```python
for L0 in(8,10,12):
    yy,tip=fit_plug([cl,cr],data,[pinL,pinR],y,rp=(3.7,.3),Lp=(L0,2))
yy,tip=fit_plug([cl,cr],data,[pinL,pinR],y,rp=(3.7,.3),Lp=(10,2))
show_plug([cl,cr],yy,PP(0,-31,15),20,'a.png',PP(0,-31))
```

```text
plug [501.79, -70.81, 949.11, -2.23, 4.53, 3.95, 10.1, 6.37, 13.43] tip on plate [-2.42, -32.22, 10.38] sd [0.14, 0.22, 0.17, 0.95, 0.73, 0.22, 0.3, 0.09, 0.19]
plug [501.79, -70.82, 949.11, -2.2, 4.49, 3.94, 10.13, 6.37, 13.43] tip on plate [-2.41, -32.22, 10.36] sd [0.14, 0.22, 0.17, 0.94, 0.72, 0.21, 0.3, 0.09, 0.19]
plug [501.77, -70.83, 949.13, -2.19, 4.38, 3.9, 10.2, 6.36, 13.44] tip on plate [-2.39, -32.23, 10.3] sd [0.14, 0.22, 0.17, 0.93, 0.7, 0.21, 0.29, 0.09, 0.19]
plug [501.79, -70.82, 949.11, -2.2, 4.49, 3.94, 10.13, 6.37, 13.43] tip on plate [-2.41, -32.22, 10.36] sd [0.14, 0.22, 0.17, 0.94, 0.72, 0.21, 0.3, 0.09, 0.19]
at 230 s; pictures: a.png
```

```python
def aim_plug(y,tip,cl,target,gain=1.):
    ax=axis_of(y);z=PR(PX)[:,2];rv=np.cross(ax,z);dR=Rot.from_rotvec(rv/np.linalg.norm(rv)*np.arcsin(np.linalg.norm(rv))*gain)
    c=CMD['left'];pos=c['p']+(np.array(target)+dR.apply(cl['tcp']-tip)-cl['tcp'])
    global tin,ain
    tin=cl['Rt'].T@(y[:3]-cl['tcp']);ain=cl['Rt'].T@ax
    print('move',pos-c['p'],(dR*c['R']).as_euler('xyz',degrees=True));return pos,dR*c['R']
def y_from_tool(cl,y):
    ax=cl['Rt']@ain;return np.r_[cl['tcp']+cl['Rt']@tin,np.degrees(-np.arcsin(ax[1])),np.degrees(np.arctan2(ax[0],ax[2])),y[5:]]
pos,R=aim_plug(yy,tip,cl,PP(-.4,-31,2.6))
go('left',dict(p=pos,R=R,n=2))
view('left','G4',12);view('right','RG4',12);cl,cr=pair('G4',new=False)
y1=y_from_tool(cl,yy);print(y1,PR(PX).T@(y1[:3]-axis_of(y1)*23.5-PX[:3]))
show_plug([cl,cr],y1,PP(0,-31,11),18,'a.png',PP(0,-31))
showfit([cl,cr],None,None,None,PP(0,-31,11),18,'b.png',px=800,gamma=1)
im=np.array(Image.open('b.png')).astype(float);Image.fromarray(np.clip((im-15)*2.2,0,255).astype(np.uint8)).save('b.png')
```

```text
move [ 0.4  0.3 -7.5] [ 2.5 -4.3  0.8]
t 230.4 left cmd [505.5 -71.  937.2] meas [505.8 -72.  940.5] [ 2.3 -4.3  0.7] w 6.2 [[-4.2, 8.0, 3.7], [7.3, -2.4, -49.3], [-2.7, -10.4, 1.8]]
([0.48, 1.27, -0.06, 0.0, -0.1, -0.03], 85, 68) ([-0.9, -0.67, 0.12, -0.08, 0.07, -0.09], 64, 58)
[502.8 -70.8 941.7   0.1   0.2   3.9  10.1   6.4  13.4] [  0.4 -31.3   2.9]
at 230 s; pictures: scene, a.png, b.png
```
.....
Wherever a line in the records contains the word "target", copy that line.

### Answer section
def aim_plug(y,tip,cl,target,gain=1.):
    c=CMD['left'];pos=c['p']+(np.array(target)+dR.apply(cl['tcp']-tip)-cl['tcp'])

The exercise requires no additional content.